Quem observar o céu a leste na noite desta quinta-feira, 4 de dezembro, poderá acompanhar o auge da última superlua de 2025. O fenômeno acontece quando a lua cheia coincide com o perigeu — ponto em que a Lua chega mais perto da Terra — fazendo com que pareça até 10% maior e bem mais luminosa do que o normal.

Nesta data, o satélite natural estará aproximadamente 27,3 mil quilômetros mais próximo do planeta. Embora especialistas utilizem definições ligeiramente diferentes para “superlua”, o termo costuma se referir às luas cheias (ou novas) que ficam a até 360 mil quilômetros da Terra ou que ocorrem muito próximas do momento do perigeu.

Como observar e horários recomendados

Para aproveitar ao máximo o espetáculo, é indicado escolher locais com boa visibilidade do horizonte e pouca interferência luminosa. O fenômeno tende a ser mais impressionante logo após o nascer da Lua.

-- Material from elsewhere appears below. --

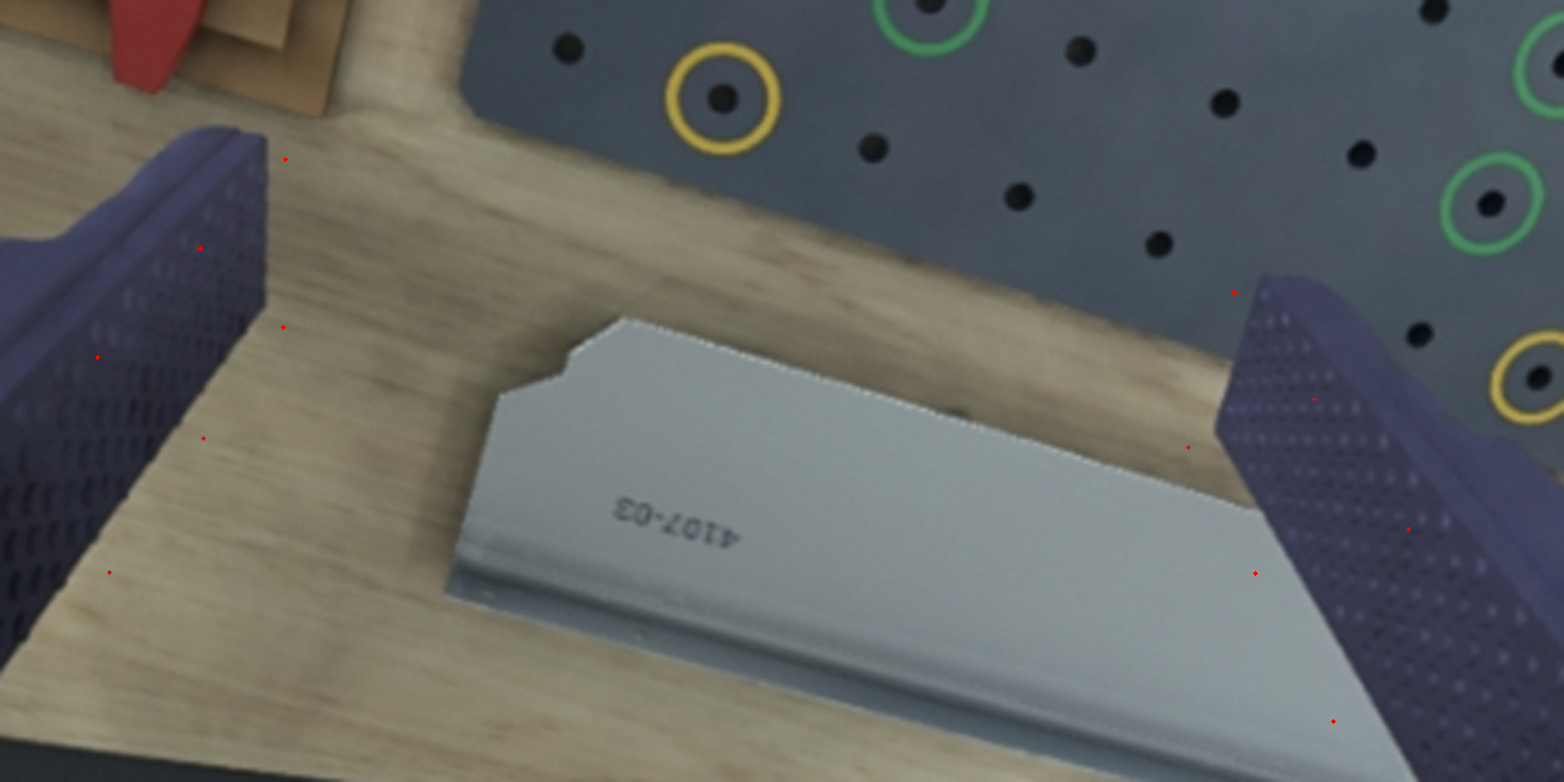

Além disso, condições meteorológicas favoráveis — especialmente um céu sem nuvens — são fundamentais.

O melhor horário para apreciação será logo depois do pôr do sol. Os horários de nascer da Lua variam pelo país: em São Paulo, está previsto para cerca de 18h43, enquanto no Rio de Janeiro deve ocorrer às 18h27. O momento de maior aproximação visual, no entanto, está marcado para 20h13, pelo horário de Brasília.

Ilusão lunar e cor amarelada

Próximo ao horizonte, a Lua pode aparentar um tamanho ainda maior devido à chamada “ilusão lunar” — um efeito óptico cuja explicação científica exata ainda não é consenso. Esse fenômeno faz com que objetos próximos ao horizonte pareçam maiores do que realmente são.

Outro aspecto marcante será a coloração amarela da Lua ao surgir. Isso ocorre porque a luz refletida pela Lua atravessa uma camada mais espessa da atmosfera, dispersando mais as ondas de luz azul e permitindo maior predominância das avermelhadas. Conforme a Lua sobe no céu, a coloração tende a clarear e ficar mais azulada.

A diferença no tamanho aparente da Lua está relacionada à órbita elíptica que ela percorre, alternando momentos de maior aproximação (perigeu) e maior distanciamento (apogeu).

Nomes tradicionais e próximas superluas

A popularização do termo “superlua” ajudou a aproximar a astronomia do grande público. As luas cheias também recebem nomes tradicionais, muitos derivados de referências culturais do Hemisfério Norte, como “Lua do Lobo” (janeiro), “Lua da Neve” (fevereiro) e “Lua Fria” (dezembro).

Para quem ficou fascinado, há mais fenômenos à vista: três superluas estão previstas para 2026 — a primeira em 3 de janeiro, seguida de outra em 24 de novembro e a última em 24 de dezembro.